One afternoon near the end of the season, with only four games left on our schedule, Dad and I are throwing the ball around in the front yard near the curb and I miss one; it rolls into the street and falls in the sewer. He's a little mad because we don't have that many balls, and that was a new one. I'm a little excited because now we can't practice. He stands over the mouth of the sewer, hands on his hips again, gazing into the opening like he'll actually see the ball in there even though it's too dark. I've got my glove off and I'm skipping to the house, nearly dancing I'm so happy. “Grab the flashlight,” he says, and marches across the grass to the back yard.
Anything that goes down the sewer in the front of our house comes out of the big drainpipe over the creek behind our house. When it's raining, water gushes out like a spigot twisted all the way open. When I get down there with the flashlight, he's standing at the bottom of the hill, balancing his big body on some flat rocks. He's tall enough to peer into the opening of the pipe. I hand him the flashlight and start to run up the hill, but he calls my name.
“Eight feet at the most,” he says. Pointing the beam of the flashlight into the pipe, he sees the ball about six feet in. I slide down and stand beside him, not tall enough to see inside the pipe or see the ball, or see through the shimmering webs full of annoyed spiders squinting out at him. He wants me to crawl in there.

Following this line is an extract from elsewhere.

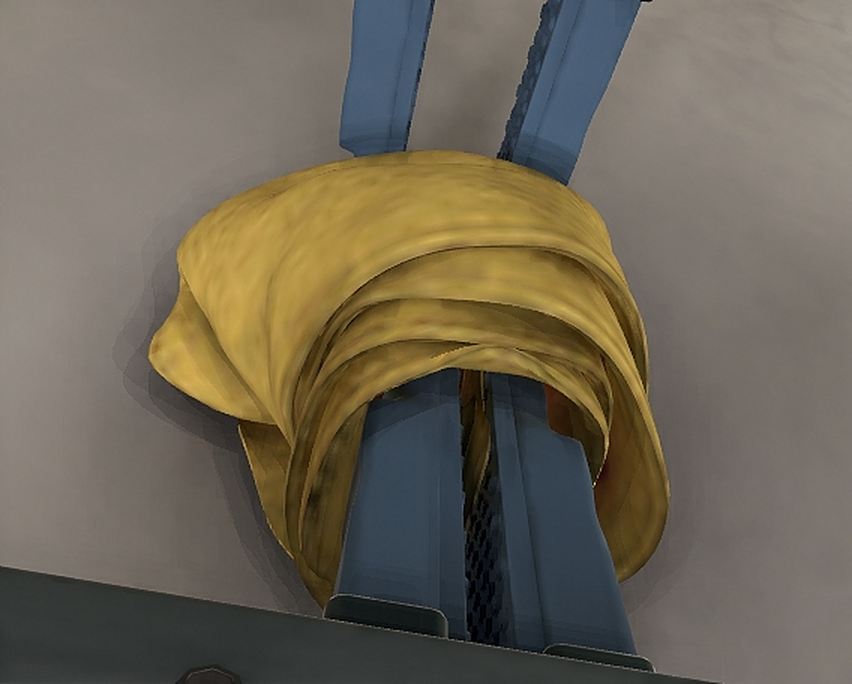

Because he suggests it like it's no big deal, I have to act that way too, and just do it, without being a pansy or making yuck sounds. This is also trying—trying to help out, to be a good sport, to be a man about this. I climb up on him and he hoists me, his hands around my middle, lifting and pushing me headfirst into the pipe. It's dark and cool inside, and there's a small puddle of water trapped between each of the corrugated metal humps, and even though it's a little wider than my shoulders, I still have to scrunch myself up to move through. The smell inside is something like mud and something like spoiled milk, so I'm breathing only through my mouth and pushing myself forward with the rubber toe edge of my sneakers, my knees bumping
along the metal. His face is behind me, looking in and shining the flashlight. “See it?” he asks. His voice sounds tiny and far away. The ball is right in front of me with dark stuff smeared on it. My reaching arm moves through a net of spider webs and feels like I'm pulling on an invisible sleeve. I stretch out and my fingers slide off the slick side of the ball. Then I push myself in one more inch so I've got it, my palm pressing down on the ball's smooth skin and neat stitches like I'll never let it go. It's so black I can't see anything except the ball squeezed in my hand. But as much as it stinks and it's cold on my belly where my T-shirt is soaked and I want to slap the spiders dropping down their strings above my white legs, as much as I want to be a pansy, inside this drainpipe it's also somehow safe. I've found the place where I have control of the ball, where it can't humiliate me, where I am finally better at something than he is. No catching and throwing and no grounders. He knows I hate crawling around like this, but I know if I lie quietly enough and pretend I'm doing something brave, maybe we won't have to play this game anymore.